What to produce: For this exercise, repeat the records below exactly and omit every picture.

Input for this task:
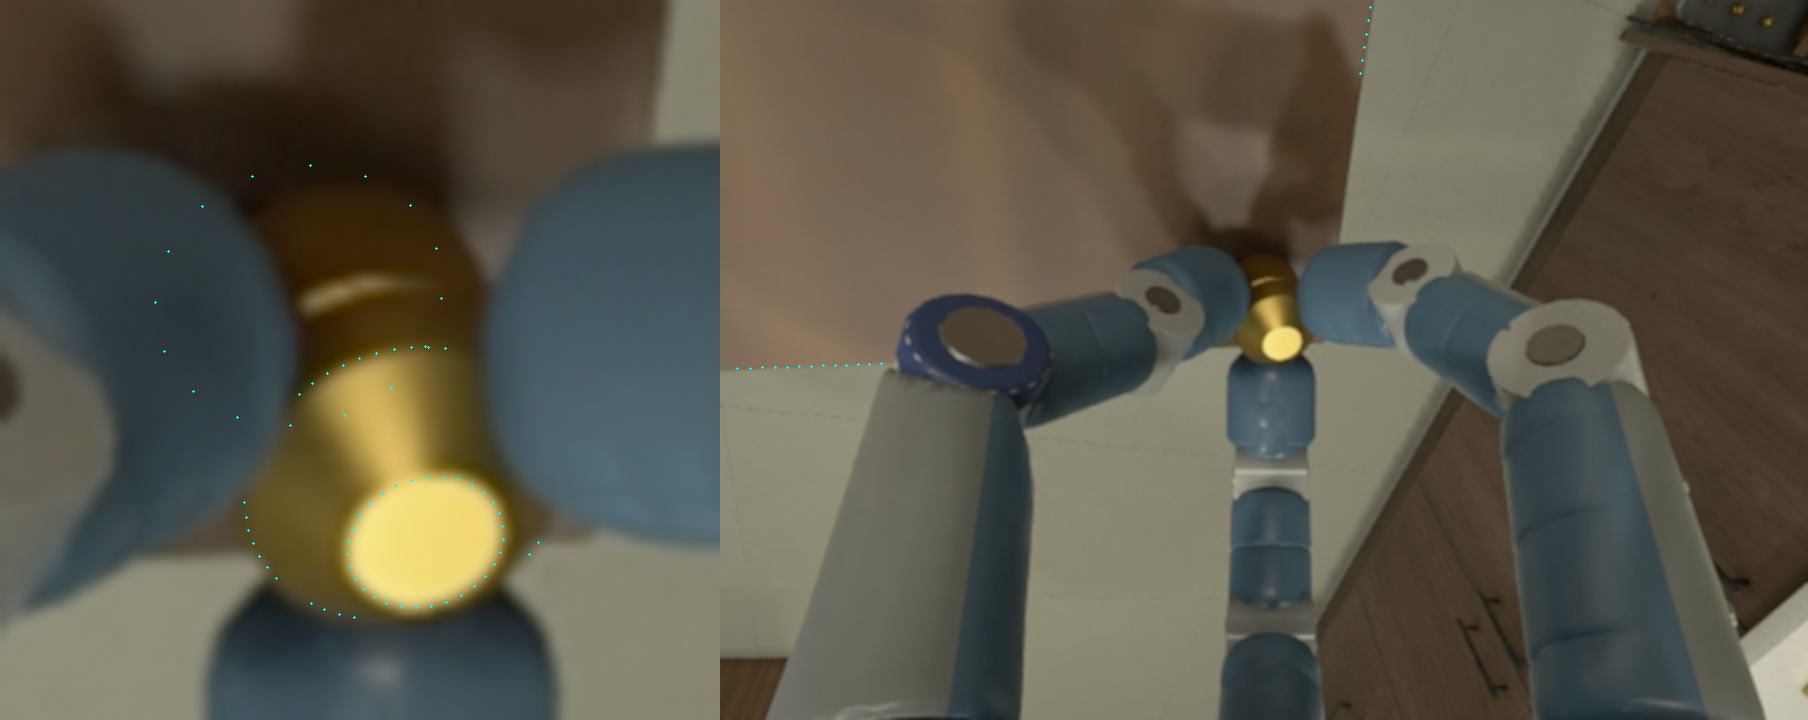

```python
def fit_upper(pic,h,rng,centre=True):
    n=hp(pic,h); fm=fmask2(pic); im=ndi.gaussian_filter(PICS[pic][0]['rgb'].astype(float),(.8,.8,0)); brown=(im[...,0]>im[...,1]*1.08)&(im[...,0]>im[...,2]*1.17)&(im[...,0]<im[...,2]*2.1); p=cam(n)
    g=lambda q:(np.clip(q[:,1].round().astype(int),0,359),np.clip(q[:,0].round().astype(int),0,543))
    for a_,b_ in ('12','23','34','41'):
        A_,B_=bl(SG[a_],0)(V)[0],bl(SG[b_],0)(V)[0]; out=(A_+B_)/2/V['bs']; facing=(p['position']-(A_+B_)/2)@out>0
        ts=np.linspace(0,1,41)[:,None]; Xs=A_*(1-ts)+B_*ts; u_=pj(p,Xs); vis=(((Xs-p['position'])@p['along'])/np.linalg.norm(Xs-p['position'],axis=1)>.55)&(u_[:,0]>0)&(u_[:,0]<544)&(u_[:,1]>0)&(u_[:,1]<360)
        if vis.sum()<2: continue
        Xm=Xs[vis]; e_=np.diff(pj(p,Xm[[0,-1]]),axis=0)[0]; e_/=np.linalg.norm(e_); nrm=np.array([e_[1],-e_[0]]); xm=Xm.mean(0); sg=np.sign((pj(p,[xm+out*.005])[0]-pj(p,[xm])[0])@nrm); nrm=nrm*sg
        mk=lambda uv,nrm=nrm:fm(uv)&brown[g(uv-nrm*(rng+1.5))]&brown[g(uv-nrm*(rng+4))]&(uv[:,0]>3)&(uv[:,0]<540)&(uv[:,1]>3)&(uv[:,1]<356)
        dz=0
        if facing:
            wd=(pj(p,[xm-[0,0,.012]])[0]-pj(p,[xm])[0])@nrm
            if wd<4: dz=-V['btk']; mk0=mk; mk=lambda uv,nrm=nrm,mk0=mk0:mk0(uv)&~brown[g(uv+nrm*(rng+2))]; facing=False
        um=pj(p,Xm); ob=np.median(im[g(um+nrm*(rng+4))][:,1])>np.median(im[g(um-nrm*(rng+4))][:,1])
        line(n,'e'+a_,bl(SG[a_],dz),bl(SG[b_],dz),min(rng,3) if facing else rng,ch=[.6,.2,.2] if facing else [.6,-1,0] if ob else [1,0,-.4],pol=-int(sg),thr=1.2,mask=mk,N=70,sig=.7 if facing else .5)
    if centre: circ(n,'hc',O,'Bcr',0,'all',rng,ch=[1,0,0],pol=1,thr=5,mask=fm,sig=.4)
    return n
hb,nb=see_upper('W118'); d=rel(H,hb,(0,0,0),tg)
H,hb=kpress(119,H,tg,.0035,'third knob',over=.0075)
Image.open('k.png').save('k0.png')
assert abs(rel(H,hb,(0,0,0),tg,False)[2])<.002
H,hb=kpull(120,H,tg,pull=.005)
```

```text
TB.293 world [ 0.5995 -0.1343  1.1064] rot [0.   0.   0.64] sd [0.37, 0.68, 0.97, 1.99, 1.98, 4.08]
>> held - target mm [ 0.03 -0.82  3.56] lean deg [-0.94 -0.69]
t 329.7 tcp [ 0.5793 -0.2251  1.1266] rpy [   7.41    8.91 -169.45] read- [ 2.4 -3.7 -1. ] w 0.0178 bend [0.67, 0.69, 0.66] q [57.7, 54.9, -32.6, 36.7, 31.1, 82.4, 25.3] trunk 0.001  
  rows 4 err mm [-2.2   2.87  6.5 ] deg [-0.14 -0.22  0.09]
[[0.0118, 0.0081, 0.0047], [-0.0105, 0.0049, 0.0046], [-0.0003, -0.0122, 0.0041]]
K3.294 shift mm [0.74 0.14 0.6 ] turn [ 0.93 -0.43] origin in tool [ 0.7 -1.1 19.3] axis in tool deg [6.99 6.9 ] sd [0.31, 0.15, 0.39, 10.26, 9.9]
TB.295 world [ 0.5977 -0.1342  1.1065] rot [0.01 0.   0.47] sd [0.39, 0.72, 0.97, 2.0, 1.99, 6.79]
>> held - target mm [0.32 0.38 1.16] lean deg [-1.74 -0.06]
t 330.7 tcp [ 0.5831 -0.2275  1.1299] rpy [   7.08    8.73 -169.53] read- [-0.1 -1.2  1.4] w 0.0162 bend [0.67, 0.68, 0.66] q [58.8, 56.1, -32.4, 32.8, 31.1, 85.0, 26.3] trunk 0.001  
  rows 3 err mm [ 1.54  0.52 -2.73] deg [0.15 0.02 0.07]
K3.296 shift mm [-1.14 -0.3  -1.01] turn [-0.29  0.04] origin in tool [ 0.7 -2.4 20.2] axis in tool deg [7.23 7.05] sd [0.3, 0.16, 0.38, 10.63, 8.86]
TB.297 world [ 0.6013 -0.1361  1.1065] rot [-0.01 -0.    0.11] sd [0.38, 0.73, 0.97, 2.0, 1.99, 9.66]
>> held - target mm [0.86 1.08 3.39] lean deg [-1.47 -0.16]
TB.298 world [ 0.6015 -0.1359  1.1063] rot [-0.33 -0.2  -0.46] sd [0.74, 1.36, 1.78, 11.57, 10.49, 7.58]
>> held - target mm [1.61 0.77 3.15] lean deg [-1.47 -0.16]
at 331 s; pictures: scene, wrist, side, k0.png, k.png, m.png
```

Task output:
```python
def fit_upper(pic,h,rng,centre=True):
    n=hp(pic,h); fm=fmask2(pic); im=ndi.gaussian_filter(PICS[pic][0]['rgb'].astype(float),(.8,.8,0)); brown=(im[...,0]>im[...,1]*1.08)&(im[...,0]>im[...,2]*1.17)&(im[...,0]<im[...,2]*2.1); p=cam(n)
    g=lambda q:(np.clip(q[:,1].round().astype(int),0,359),np.clip(q[:,0].round().astype(int),0,543))
    for a_,b_ in ('12','23','34','41'):
        A_,B_=bl(SG[a_],0)(V)[0],bl(SG[b_],0)(V)[0]; out=(A_+B_)/2/V['bs']; facing=(p['position']-(A_+B_)/2)@out>0
        ts=np.linspace(0,1,41)[:,None]; Xs=A_*(1-ts)+B_*ts; u_=pj(p,Xs); vis=(((Xs-p['position'])@p['along'])/np.linalg.norm(Xs-p['position'],axis=1)>.55)&(u_[:,0]>0)&(u_[:,0]<544)&(u_[:,1]>0)&(u_[:,1]<360)
        if vis.sum()<2: continue
        Xm=Xs[vis]; e_=np.diff(pj(p,Xm[[0,-1]]),axis=0)[0]; e_/=np.linalg.norm(e_); nrm=np.array([e_[1],-e_[0]]); xm=Xm.mean(0); sg=np.sign((pj(p,[xm+out*.005])[0]-pj(p,[xm])[0])@nrm); nrm=nrm*sg
        mk=lambda uv,nrm=nrm:fm(uv)&brown[g(uv-nrm*(rng+1.5))]&brown[g(uv-nrm*(rng+4))]&(uv[:,0]>3)&(uv[:,0]<540)&(uv[:,1]>3)&(uv[:,1]<356)
        dz=0
        if facing:
            wd=(pj(p,[xm-[0,0,.012]])[0]-pj(p,[xm])[0])@nrm
            if wd<4: dz=-V['btk']; mk0=mk; mk=lambda uv,nrm=nrm,mk0=mk0:mk0(uv)&~brown[g(uv+nrm*(rng+2))]; facing=False
        um=pj(p,Xm); ob=np.median(im[g(um+nrm*(rng+4))][:,1])>np.median(im[g(um-nrm*(rng+4))][:,1])
        line(n,'e'+a_,bl(SG[a_],dz),bl(SG[b_],dz),min(rng,3) if facing else rng,ch=[.6,.2,.2] if facing else [.6,-1,0] if ob else [1,0,-.4],pol=-int(sg),thr=1.2,mask=mk,N=70,sig=.7 if facing else .5)
    if centre: circ(n,'hc',O,'Bcr',0,'all',rng,ch=[1,0,0],pol=1,thr=5,mask=fm,sig=.4)
    return n
hb,nb=see_upper('W118'); d=rel(H,hb,(0,0,0),tg)
H,hb=kpress(119,H,tg,.0035,'third knob',over=.0075)
Image.open('k.png').save('k0.png')
assert abs(rel(H,hb,(0,0,0),tg,False)[2])<.002
H,hb=kpull(120,H,tg,pull=.005)
```

```text
TB.293 world [ 0.5995 -0.1343  1.1064] rot [0.   0.   0.64] sd [0.37, 0.68, 0.97, 1.99, 1.98, 4.08]
>> held - target mm [ 0.03 -0.82  3.56] lean deg [-0.94 -0.69]
t 329.7 tcp [ 0.5793 -0.2251  1.1266] rpy [   7.41    8.91 -169.45] read- [ 2.4 -3.7 -1. ] w 0.0178 bend [0.67, 0.69, 0.66] q [57.7, 54.9, -32.6, 36.7, 31.1, 82.4, 25.3] trunk 0.001  
  rows 4 err mm [-2.2   2.87  6.5 ] deg [-0.14 -0.22  0.09]
[[0.0118, 0.0081, 0.0047], [-0.0105, 0.0049, 0.0046], [-0.0003, -0.0122, 0.0041]]
K3.294 shift mm [0.74 0.14 0.6 ] turn [ 0.93 -0.43] origin in tool [ 0.7 -1.1 19.3] axis in tool deg [6.99 6.9 ] sd [0.31, 0.15, 0.39, 10.26, 9.9]
TB.295 world [ 0.5977 -0.1342  1.1065] rot [0.01 0.   0.47] sd [0.39, 0.72, 0.97, 2.0, 1.99, 6.79]
>> held - target mm [0.32 0.38 1.16] lean deg [-1.74 -0.06]
t 330.7 tcp [ 0.5831 -0.2275  1.1299] rpy [   7.08    8.73 -169.53] read- [-0.1 -1.2  1.4] w 0.0162 bend [0.67, 0.68, 0.66] q [58.8, 56.1, -32.4, 32.8, 31.1, 85.0, 26.3] trunk 0.001  
  rows 3 err mm [ 1.54  0.52 -2.73] deg [0.15 0.02 0.07]
K3.296 shift mm [-1.14 -0.3  -1.01] turn [-0.29  0.04] origin in tool [ 0.7 -2.4 20.2] axis in tool deg [7.23 7.05] sd [0.3, 0.16, 0.38, 10.63, 8.86]
TB.297 world [ 0.6013 -0.1361  1.1065] rot [-0.01 -0.    0.11] sd [0.38, 0.73, 0.97, 2.0, 1.99, 9.66]
>> held - target mm [0.86 1.08 3.39] lean deg [-1.47 -0.16]
TB.298 world [ 0.6015 -0.1359  1.1063] rot [-0.33 -0.2  -0.46] sd [0.74, 1.36, 1.78, 11.57, 10.49, 7.58]
>> held - target mm [1.61 0.77 3.15] lean deg [-1.47 -0.16]
at 331 s; pictures: scene, wrist, side, k0.png, k.png, m.png
```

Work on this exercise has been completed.